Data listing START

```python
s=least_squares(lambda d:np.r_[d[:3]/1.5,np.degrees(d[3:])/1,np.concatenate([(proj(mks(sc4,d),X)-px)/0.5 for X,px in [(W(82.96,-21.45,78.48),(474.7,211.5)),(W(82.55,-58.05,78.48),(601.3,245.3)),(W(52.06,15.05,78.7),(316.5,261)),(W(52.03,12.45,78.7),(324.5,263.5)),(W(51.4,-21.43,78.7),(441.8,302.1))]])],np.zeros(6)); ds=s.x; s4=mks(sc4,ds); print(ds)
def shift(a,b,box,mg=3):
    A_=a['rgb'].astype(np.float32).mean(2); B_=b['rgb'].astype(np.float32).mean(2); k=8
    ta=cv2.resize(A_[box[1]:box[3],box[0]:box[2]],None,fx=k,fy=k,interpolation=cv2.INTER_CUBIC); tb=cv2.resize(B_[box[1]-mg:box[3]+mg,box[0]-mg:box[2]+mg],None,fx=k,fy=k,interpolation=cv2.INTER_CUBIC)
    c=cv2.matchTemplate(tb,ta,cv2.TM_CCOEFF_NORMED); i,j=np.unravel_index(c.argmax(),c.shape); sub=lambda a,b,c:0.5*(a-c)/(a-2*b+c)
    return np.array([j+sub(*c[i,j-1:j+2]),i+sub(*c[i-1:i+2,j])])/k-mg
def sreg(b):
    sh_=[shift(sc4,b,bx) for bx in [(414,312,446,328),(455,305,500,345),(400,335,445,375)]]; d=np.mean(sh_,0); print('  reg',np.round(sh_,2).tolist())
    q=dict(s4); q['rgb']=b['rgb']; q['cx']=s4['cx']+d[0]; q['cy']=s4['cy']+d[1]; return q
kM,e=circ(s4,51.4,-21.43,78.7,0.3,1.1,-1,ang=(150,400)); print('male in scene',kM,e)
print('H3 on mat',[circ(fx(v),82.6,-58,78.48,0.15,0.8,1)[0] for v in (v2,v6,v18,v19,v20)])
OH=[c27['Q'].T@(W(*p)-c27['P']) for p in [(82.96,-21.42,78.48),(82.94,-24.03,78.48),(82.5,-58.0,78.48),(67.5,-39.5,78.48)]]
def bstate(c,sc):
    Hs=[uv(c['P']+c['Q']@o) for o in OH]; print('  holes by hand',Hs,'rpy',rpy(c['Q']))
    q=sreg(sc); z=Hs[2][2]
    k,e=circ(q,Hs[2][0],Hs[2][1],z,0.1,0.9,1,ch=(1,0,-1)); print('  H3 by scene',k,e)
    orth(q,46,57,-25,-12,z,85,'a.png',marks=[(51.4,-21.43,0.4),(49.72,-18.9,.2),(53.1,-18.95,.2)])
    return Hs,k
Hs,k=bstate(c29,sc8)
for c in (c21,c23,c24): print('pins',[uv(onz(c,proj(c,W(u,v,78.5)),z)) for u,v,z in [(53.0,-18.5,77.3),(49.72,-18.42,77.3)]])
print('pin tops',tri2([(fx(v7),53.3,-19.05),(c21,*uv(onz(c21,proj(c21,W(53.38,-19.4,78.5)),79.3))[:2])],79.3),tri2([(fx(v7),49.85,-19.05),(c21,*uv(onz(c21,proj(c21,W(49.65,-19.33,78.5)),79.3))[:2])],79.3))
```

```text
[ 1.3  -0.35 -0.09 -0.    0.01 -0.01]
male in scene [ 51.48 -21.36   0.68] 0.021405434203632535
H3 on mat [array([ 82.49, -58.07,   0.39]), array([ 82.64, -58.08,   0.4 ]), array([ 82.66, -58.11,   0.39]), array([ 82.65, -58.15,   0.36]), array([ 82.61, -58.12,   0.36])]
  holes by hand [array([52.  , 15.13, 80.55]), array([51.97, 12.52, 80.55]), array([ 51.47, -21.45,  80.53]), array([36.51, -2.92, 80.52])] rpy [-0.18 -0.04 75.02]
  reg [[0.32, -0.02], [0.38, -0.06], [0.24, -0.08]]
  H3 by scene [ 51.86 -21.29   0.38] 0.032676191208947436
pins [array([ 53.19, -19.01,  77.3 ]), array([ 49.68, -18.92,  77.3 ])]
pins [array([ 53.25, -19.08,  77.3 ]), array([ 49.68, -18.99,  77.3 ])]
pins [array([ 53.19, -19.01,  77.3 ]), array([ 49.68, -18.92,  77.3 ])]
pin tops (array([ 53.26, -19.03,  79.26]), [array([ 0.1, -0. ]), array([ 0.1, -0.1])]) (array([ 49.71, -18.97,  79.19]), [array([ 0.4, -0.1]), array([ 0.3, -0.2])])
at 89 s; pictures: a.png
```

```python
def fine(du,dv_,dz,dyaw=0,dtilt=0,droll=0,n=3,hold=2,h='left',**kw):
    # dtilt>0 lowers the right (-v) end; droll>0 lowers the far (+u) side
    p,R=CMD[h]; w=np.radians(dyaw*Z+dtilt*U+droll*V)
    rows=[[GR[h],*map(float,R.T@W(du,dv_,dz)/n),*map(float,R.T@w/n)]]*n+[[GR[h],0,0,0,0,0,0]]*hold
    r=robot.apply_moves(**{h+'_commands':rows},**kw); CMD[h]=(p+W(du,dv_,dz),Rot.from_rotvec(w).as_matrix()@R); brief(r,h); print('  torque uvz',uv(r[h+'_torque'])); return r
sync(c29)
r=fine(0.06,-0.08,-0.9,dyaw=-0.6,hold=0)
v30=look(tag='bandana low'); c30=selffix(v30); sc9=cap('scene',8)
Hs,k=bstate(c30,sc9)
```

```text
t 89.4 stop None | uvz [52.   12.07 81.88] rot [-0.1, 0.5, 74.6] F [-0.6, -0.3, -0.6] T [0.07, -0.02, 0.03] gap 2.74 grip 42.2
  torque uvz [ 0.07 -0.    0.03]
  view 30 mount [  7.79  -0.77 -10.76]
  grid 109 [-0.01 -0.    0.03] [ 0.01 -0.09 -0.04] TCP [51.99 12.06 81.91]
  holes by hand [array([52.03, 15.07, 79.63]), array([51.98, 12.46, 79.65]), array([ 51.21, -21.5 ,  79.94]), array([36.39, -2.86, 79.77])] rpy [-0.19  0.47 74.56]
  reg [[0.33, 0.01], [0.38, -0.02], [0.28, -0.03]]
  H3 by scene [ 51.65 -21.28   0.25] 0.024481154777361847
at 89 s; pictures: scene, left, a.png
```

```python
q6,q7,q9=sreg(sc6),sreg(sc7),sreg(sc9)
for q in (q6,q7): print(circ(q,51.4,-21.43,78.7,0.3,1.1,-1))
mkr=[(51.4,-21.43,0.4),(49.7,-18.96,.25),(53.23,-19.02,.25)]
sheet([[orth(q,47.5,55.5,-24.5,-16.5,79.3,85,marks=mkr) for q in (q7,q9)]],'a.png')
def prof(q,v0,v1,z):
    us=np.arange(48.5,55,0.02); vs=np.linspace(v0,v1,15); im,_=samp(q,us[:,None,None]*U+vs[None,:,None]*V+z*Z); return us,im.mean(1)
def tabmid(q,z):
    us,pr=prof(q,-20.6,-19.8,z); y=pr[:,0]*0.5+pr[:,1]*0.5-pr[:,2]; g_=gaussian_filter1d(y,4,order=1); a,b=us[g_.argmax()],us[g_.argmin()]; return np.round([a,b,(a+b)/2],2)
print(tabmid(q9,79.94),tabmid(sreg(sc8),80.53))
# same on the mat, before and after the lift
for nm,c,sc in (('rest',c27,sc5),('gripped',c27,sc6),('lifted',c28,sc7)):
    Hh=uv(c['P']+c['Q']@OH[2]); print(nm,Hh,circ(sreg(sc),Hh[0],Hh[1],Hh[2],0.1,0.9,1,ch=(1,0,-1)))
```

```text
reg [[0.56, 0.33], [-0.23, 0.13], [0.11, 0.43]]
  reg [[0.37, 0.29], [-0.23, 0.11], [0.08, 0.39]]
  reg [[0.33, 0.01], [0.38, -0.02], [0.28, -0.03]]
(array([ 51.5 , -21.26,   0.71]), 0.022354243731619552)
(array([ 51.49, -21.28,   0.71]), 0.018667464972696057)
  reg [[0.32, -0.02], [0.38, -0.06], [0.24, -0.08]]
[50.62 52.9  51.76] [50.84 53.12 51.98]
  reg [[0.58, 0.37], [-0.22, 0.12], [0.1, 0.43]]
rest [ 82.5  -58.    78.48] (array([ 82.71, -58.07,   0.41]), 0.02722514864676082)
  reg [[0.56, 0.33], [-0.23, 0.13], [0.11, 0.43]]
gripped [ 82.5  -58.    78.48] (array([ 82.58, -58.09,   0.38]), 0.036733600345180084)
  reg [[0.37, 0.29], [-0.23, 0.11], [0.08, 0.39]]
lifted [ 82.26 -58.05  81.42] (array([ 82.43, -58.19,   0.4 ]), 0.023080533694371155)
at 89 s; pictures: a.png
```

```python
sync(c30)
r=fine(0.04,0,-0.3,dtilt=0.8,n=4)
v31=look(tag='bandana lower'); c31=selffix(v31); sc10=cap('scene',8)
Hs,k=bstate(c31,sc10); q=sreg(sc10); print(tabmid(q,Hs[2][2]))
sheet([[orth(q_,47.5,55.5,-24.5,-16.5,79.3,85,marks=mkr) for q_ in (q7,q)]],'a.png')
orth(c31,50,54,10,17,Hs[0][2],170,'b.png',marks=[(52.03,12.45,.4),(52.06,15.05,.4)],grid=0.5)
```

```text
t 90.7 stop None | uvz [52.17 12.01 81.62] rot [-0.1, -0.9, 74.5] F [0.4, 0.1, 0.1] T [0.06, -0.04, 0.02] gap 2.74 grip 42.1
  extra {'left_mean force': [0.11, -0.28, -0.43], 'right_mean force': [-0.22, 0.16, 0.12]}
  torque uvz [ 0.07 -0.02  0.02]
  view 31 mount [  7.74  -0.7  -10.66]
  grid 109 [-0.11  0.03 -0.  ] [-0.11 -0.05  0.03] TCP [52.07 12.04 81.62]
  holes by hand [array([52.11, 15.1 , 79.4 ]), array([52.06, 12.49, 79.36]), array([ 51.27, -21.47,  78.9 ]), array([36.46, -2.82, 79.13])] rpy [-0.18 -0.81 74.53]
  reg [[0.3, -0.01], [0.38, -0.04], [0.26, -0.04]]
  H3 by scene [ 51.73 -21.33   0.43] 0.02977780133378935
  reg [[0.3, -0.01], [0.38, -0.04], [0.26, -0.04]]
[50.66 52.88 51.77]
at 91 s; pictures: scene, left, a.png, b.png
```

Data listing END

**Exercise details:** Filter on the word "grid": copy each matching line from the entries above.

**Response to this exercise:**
  grid 109 [-0.01 -0.    0.03] [ 0.01 -0.09 -0.04] TCP [51.99 12.06 81.91]
orth(c31,50,54,10,17,Hs[0][2],170,'b.png',marks=[(52.03,12.45,.4),(52.06,15.05,.4)],grid=0.5)
  grid 109 [-0.11  0.03 -0.  ] [-0.11 -0.05  0.03] TCP [52.07 12.04 81.62]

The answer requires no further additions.